Opponents have called the law unnecessary because it is already illegal to transmit obscenity. But the new law, because it targets “indecent” material, casts a far broader legal net.

“Obscenity is well-defined in case law, but ‘indecent’ is so ambiguous that it could include almost anything that someone finds offensive,” said Danny Whitesner, deputy director of the Center for Democracy and Technology, another protest organizer.

The law’s advocates, including the Family Research Council in Washington, D.C., argue that censorship fears are exaggerated.

“Adults with common sense do not confuse art and literature with patently offensive materials which degrade women, corrupt children, and ruin men,” said Cathy Cleaver, the council’s legal studies director.

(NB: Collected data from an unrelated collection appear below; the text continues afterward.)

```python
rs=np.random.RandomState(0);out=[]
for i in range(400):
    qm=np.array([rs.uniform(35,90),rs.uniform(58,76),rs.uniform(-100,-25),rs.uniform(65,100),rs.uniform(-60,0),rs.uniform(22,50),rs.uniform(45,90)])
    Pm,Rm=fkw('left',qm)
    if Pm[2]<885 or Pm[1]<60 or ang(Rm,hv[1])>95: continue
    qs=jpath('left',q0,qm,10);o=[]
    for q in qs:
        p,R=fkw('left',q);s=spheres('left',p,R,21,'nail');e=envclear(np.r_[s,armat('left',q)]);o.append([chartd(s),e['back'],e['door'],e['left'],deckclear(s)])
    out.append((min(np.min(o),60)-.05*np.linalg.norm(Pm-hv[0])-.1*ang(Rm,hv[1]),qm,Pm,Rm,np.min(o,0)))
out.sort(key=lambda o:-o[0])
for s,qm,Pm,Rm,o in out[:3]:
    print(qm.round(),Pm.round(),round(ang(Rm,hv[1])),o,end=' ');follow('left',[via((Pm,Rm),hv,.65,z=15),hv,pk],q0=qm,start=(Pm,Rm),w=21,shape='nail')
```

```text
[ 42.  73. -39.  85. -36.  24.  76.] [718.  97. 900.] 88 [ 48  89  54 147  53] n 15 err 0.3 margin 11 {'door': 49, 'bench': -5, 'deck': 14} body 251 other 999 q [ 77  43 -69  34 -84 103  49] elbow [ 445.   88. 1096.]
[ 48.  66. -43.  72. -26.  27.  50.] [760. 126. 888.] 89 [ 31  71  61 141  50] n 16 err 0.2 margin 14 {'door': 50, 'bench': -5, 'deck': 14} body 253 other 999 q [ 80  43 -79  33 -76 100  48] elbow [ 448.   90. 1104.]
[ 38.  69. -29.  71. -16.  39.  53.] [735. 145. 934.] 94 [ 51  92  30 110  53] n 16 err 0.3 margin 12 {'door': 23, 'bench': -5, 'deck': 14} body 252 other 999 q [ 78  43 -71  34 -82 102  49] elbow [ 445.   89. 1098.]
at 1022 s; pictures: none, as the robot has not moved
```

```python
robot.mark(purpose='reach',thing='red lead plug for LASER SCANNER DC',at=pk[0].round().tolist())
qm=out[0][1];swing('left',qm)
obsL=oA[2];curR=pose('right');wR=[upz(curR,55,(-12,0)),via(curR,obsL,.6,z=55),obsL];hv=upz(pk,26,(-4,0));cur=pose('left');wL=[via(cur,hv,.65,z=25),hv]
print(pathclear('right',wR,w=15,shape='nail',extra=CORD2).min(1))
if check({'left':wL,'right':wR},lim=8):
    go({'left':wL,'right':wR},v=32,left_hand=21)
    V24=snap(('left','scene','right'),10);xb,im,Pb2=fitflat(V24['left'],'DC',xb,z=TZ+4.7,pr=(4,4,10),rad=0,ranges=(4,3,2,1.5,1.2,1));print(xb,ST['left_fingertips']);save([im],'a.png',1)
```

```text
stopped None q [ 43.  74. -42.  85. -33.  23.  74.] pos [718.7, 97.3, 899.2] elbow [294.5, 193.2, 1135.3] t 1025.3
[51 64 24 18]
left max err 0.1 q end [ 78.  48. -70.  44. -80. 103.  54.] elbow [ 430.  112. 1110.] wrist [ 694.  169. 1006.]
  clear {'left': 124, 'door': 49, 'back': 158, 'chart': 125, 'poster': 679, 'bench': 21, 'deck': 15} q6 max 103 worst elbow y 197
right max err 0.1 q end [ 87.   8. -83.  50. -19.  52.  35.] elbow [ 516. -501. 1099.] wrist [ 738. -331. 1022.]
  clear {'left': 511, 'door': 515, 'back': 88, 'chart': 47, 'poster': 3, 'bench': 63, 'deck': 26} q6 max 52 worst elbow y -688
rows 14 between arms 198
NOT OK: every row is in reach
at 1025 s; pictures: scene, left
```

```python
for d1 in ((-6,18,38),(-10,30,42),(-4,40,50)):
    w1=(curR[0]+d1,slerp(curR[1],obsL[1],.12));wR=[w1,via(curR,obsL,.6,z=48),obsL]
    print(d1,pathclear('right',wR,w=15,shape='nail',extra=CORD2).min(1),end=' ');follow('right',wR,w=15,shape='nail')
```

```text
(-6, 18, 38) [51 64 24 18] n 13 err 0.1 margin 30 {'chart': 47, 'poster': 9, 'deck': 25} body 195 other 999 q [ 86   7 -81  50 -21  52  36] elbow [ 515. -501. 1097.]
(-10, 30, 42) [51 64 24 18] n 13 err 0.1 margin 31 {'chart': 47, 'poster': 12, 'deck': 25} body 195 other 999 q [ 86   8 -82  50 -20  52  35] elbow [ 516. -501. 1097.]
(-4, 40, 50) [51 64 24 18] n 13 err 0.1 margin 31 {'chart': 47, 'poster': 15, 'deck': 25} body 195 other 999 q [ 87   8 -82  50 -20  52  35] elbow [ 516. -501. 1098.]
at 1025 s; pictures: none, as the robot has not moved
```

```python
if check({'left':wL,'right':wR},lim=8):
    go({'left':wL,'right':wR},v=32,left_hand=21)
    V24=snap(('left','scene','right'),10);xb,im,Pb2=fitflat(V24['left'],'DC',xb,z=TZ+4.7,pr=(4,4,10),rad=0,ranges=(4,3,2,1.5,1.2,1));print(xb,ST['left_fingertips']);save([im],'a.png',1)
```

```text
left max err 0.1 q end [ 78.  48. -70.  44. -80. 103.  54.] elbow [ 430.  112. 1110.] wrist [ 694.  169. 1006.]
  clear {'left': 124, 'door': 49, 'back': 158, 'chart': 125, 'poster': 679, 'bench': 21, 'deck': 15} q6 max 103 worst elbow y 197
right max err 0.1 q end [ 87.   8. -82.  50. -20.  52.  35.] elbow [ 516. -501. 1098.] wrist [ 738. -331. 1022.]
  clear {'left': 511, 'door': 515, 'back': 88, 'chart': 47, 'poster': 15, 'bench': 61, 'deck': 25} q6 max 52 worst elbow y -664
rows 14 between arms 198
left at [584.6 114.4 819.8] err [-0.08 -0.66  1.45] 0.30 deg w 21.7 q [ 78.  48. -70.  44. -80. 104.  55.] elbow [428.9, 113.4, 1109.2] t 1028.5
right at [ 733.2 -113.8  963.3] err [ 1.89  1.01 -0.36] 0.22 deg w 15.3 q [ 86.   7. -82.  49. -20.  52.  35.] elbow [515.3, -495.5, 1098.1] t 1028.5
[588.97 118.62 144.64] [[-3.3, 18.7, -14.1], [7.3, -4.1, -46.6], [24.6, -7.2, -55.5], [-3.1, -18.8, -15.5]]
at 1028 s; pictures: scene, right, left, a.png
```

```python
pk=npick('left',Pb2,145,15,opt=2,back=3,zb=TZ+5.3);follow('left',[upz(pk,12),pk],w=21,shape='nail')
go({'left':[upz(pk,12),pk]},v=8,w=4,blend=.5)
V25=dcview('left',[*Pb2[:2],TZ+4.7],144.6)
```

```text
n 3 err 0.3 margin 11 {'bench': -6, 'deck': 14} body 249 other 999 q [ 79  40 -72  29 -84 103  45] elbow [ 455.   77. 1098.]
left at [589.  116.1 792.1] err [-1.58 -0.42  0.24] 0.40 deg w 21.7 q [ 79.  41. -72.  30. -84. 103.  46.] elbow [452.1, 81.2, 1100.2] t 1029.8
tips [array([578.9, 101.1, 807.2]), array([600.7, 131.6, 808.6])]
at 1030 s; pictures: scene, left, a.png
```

Supporters and opponents agreed on one thing Wednesday: After the bill becomes law, a court challenge is certain.

The American Civil Liberties Union, Electronic Frontier Foundation, the Center for Democracy and Technology and at least one abortion rights group are expected to take legal action to invalidate the law.

Though it had not officially started Wednesday, large sections of the World Wide Web had already joined history’s first mass cyber-protest.

The operator of one page, the Community Breast Health Project in Palo Alto, said materials carried on their site and others they link to could easily fall into someone’s definition of “indecent” “Women who are going through this often want to know what it is going to look like for them if they have surgery,” said Laurn Dieguez Langford, who designed the group’s web site. “That means they need to see pictures.

“I’ll tell you what. I’m not removing anything. I hope they do come after me. I’d love to see how they’d prosecute a breast-cancer support group.”